Realmente, si se tiene en cuenta como se deslizaba la vida de la mujer cubana durante la época del coloniaje, no se puede menos que reconocer que su actitud al llegar a sus oídos desde los campos revolucionarios los sonidos vibrantes del clarin que llamaba a los cubanos a la lucha, fué una verdadera revelación, algo inesperado, que sólo podia tener como cuna un amor entrañable e inconmensurable a la Patria.
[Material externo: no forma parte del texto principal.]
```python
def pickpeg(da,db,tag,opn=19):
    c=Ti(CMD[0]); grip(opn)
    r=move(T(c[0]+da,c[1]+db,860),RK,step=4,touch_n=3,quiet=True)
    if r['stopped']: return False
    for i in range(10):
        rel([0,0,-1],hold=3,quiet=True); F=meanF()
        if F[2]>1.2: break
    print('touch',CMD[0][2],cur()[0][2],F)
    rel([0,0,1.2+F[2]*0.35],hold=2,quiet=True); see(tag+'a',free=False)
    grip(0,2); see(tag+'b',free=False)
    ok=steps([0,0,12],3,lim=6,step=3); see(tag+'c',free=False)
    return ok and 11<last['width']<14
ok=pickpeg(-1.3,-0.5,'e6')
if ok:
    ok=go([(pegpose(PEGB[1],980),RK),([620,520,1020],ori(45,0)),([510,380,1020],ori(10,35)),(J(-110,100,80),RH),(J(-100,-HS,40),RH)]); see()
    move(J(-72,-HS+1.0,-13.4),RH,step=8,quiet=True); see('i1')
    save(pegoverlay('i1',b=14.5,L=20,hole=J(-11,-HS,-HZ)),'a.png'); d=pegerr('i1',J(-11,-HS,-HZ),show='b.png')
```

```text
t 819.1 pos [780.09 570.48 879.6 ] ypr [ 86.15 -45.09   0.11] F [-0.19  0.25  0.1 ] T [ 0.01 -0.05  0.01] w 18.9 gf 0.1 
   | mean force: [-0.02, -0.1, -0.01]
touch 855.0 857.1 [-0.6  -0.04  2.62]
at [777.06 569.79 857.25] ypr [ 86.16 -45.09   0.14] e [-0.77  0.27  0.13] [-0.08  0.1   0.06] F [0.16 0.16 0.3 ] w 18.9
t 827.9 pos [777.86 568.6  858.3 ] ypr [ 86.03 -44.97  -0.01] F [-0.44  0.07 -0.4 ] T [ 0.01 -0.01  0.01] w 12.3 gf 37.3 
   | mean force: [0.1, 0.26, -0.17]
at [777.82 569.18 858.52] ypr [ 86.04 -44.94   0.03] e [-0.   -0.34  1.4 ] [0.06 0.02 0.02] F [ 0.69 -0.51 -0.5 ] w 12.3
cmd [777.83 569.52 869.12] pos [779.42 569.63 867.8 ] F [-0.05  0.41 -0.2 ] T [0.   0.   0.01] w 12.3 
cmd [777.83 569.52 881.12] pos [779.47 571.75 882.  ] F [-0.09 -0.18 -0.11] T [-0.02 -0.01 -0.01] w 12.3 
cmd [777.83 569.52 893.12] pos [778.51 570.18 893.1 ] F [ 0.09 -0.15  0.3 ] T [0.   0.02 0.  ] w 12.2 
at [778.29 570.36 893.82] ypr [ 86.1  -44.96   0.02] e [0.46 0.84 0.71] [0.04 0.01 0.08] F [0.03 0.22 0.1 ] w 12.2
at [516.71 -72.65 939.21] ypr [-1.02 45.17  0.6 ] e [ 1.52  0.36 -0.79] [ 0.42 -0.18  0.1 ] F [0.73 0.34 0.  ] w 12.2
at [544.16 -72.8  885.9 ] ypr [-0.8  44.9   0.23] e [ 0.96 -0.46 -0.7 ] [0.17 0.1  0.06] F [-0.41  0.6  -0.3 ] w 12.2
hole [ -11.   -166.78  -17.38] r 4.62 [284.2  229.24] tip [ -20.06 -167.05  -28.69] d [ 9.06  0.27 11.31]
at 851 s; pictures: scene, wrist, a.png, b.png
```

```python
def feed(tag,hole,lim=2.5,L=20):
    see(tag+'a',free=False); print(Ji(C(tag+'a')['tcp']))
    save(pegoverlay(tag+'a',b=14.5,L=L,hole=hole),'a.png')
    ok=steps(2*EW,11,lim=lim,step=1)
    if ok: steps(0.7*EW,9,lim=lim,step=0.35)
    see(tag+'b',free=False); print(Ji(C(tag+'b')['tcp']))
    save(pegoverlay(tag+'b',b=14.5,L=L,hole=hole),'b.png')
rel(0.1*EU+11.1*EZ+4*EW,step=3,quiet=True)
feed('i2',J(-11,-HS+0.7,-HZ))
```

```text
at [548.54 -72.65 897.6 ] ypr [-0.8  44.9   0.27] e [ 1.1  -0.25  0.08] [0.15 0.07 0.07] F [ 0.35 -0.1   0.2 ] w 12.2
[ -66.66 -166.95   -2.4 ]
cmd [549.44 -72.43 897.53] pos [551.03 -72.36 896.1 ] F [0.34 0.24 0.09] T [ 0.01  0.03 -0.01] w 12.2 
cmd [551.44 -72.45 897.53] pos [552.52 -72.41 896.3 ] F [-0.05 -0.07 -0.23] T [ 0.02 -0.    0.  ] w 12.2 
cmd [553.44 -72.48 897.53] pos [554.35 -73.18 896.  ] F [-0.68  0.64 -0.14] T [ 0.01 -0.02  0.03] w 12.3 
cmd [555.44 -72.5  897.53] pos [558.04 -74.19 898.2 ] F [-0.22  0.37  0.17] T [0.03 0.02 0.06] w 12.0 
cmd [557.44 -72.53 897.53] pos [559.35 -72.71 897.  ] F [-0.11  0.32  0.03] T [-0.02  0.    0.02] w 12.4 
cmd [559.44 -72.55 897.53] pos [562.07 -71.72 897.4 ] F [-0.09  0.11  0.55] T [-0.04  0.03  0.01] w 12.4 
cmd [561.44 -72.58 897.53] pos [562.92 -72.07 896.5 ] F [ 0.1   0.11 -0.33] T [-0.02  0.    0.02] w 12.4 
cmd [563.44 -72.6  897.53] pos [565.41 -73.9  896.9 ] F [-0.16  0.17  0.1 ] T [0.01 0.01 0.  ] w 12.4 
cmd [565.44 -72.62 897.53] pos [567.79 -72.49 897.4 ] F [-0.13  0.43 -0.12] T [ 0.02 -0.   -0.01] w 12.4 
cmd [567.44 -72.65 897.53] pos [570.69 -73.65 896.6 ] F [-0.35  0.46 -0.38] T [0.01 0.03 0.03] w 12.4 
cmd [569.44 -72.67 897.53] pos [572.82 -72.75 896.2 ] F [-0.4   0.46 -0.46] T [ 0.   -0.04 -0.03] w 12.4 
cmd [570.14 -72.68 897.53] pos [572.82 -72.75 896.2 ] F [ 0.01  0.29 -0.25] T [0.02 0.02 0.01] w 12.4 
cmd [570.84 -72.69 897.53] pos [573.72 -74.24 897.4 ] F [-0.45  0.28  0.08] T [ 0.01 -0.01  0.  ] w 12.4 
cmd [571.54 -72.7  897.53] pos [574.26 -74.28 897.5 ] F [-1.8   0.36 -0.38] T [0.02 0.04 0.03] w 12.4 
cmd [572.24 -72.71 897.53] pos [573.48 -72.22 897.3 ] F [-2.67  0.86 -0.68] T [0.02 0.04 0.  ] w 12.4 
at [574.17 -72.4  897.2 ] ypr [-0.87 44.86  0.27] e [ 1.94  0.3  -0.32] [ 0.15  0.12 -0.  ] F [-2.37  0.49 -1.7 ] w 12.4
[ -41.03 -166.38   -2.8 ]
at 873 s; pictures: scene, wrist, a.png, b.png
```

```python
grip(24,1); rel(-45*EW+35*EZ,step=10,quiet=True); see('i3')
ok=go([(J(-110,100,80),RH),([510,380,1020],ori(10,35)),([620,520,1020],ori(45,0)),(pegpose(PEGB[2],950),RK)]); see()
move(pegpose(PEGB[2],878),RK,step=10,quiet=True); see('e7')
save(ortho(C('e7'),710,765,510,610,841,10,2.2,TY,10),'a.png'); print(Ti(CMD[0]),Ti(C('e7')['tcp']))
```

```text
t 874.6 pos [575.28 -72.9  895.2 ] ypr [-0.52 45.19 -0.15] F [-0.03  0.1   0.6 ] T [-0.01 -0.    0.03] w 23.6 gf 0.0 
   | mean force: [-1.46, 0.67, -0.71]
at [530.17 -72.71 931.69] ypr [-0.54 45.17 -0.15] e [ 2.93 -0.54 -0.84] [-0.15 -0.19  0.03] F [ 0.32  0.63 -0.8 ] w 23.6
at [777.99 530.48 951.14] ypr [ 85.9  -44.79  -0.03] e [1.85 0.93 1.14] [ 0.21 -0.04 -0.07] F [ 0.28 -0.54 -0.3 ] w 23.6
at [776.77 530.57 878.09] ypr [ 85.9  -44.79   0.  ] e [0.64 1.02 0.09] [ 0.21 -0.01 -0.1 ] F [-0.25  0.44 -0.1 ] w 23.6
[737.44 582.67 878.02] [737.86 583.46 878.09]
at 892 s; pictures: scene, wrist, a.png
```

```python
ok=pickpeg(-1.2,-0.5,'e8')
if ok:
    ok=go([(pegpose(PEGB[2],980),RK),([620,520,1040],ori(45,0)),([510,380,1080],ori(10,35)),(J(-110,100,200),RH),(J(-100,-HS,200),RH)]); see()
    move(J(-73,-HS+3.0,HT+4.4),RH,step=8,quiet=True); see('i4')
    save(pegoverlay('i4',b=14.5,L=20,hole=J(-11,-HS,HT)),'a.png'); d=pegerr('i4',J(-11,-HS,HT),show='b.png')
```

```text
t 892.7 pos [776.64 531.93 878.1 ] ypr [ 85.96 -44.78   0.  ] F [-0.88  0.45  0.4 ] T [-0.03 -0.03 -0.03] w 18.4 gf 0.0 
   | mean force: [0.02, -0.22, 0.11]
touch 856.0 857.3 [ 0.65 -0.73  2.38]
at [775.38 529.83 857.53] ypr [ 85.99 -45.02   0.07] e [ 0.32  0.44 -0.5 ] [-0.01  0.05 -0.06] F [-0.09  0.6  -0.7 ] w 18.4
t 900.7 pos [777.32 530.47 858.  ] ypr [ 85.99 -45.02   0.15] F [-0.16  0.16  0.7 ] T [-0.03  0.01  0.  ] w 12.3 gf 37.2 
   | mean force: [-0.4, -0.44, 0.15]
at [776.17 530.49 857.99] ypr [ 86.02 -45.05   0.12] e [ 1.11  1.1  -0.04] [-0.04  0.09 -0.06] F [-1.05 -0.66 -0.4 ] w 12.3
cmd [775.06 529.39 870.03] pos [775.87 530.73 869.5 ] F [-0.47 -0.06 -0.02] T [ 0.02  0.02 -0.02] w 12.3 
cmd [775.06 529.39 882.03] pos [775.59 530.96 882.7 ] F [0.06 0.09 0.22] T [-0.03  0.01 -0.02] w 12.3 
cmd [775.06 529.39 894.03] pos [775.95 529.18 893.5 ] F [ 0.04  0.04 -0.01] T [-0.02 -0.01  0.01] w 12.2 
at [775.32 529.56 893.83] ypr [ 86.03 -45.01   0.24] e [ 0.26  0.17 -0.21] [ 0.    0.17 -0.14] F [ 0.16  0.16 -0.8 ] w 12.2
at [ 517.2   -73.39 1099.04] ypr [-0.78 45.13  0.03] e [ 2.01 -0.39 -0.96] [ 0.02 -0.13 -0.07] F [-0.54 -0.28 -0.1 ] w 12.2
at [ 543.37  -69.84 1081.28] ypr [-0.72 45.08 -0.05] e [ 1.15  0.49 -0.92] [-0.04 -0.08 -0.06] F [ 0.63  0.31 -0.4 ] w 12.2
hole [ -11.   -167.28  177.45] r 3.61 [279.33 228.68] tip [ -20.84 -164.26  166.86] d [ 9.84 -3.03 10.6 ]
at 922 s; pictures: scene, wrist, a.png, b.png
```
En efecto, nadie creyó, ni esperó, que su obra llegara a alcanzar los límites de algo colosal, que esa mujer mimada, ese bibelot encantador, de un exotismo extraordinariamente interesante para los países europeos, a quien los escritores de allende los mares se empeñaron en retratar como una eterna guarina, a quien la hamaca servía de perenne refugio, a manera de la concha a una perla de gran valor; cuyo sueño arrullaba el susurrar armonioso de los penachos de las palmas y el inimitable canto del ruiseñor, aquella mujer cuyos pies calzaban esclavas listas a atender al mas ligero de sus caprichos, fuera la misma que heroica, arrogante, deafiando a la tiranía, se irguiera un día junto al corcel de guerra de su compañero y extendiendo su brazo hacia el Oriente mostrara a esos mismos esclavos el panorama hermosísimo de un nuevo sol cuyos rayos, pasando al través de las nubes, que ya levantaban en el horizonte las descargas de los rifles mambises, dibujaban en la campiña querida como un arabesco mágico, la palabra ‘‘Libertad”’.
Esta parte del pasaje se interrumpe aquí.